AN INVESTIGATION OF SEDIMENT RESUSPENSION’S ROLE IN THE PROLIFERATION OF HARMFUL ALGAL BLOOMS
The Lafayette River, a microtidal estuary connected to the Chesapeake Bay, is no stranger to water quality issues. After years of efforts including the addition of bioswales, bioretention grids, living shorelines, the estuary was finally deemed “restored” in 2018, as a result of oyster reef restoration and construction. However, not all major water quality problems had been solved with these efforts. Harmful algal blooms still persist, as they have, nearly every summer.
Previous research conducted in the Lafayette observed elevated turbidity linked to bloom formation. Additional studies have suggested that the resuspension sediments may be a factor in the initiation or intensification of algal blooms due to advection of previously burred nutrients back into the water column.
In an effort to investigate sediment resuspension’s possible effects on algal blooms, this study was designed to identify and quantify sediment resuspension and it’s causing forces. Current velocity, wave height, and suspended sediment concentration were measured using acoustic and optical sensors, in conjunction with CTD measurements, benthic sediment samples, and water samples. Meteorological data including hourly wind speed and direction as well as precipitation totals were also assimilated. Chlorophyll-a measurements in conjunction with microscopy were used to monitor and confirm the occurrence and species of the algal blooms. The Chlorophyll-a and nutrient data were examined for correlation to resuspension events.
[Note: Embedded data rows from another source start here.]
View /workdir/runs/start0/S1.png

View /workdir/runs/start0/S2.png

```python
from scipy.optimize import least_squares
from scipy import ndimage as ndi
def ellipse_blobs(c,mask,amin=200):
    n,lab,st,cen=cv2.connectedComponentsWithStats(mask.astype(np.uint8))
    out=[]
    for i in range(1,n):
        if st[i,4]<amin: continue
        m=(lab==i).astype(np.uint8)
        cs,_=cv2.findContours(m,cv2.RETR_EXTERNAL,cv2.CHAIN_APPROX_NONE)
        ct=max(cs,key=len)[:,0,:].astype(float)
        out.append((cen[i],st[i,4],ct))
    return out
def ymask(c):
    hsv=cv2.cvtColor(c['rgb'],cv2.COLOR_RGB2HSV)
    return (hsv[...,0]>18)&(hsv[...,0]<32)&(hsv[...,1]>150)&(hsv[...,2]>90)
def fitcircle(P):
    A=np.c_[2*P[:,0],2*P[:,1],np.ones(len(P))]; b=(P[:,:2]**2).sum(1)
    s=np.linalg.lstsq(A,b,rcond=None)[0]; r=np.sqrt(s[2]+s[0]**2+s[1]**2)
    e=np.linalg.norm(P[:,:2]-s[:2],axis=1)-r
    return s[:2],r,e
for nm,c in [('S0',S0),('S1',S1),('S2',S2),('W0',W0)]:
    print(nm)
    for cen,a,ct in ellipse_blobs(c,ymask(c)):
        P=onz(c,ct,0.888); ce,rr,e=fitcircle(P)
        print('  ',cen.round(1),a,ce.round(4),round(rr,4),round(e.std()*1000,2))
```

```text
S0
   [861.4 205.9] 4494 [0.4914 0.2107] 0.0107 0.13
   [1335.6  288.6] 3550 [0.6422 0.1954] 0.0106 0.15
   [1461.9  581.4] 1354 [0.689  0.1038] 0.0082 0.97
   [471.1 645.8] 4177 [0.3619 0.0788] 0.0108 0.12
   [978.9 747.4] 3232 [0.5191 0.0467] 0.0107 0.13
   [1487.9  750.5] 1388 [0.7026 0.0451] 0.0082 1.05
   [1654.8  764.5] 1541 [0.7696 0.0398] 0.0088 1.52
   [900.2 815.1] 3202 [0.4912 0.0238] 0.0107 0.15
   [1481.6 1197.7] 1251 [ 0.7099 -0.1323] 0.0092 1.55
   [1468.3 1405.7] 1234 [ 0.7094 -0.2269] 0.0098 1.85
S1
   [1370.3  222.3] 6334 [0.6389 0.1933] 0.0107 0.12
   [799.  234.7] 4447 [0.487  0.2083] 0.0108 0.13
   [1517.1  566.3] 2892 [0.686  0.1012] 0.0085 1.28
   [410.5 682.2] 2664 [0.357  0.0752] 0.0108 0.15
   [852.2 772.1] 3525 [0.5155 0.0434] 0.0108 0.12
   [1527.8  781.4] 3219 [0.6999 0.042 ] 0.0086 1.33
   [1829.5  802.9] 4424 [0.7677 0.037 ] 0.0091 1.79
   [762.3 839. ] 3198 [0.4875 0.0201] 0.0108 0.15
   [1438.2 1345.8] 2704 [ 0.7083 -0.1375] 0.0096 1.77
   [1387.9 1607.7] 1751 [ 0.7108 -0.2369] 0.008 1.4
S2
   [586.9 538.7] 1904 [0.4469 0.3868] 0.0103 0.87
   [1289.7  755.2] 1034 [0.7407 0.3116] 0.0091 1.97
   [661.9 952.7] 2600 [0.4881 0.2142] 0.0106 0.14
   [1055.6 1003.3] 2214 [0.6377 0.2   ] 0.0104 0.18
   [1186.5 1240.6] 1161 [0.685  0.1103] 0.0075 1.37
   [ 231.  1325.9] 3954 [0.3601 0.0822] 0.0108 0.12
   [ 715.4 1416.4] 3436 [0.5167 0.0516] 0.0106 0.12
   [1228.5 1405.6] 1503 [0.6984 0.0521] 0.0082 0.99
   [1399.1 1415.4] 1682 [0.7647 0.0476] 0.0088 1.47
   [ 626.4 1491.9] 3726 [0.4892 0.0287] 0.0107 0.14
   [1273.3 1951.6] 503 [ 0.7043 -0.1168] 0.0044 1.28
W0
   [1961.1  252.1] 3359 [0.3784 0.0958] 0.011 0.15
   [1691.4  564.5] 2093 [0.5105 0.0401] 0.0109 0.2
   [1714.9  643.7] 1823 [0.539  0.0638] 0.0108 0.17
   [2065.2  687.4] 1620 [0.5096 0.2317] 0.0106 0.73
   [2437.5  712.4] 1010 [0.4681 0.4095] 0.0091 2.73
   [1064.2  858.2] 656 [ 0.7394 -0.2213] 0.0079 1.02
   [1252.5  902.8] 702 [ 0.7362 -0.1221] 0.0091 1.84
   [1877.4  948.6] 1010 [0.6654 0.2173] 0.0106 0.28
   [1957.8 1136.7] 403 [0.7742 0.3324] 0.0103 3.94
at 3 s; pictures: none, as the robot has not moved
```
Three monospecific blooms of harmful algae occurred, in succession, over the summer of 2018. Results show resuspension events followed by elevated Chlorophyll-a, appearing to fuel and support algal growth. The intensity of these blooms appear to increase due to bottom sediment resuspension which may either contain nutrients that supported the already present algae, algal cysts that increased bloom density or both.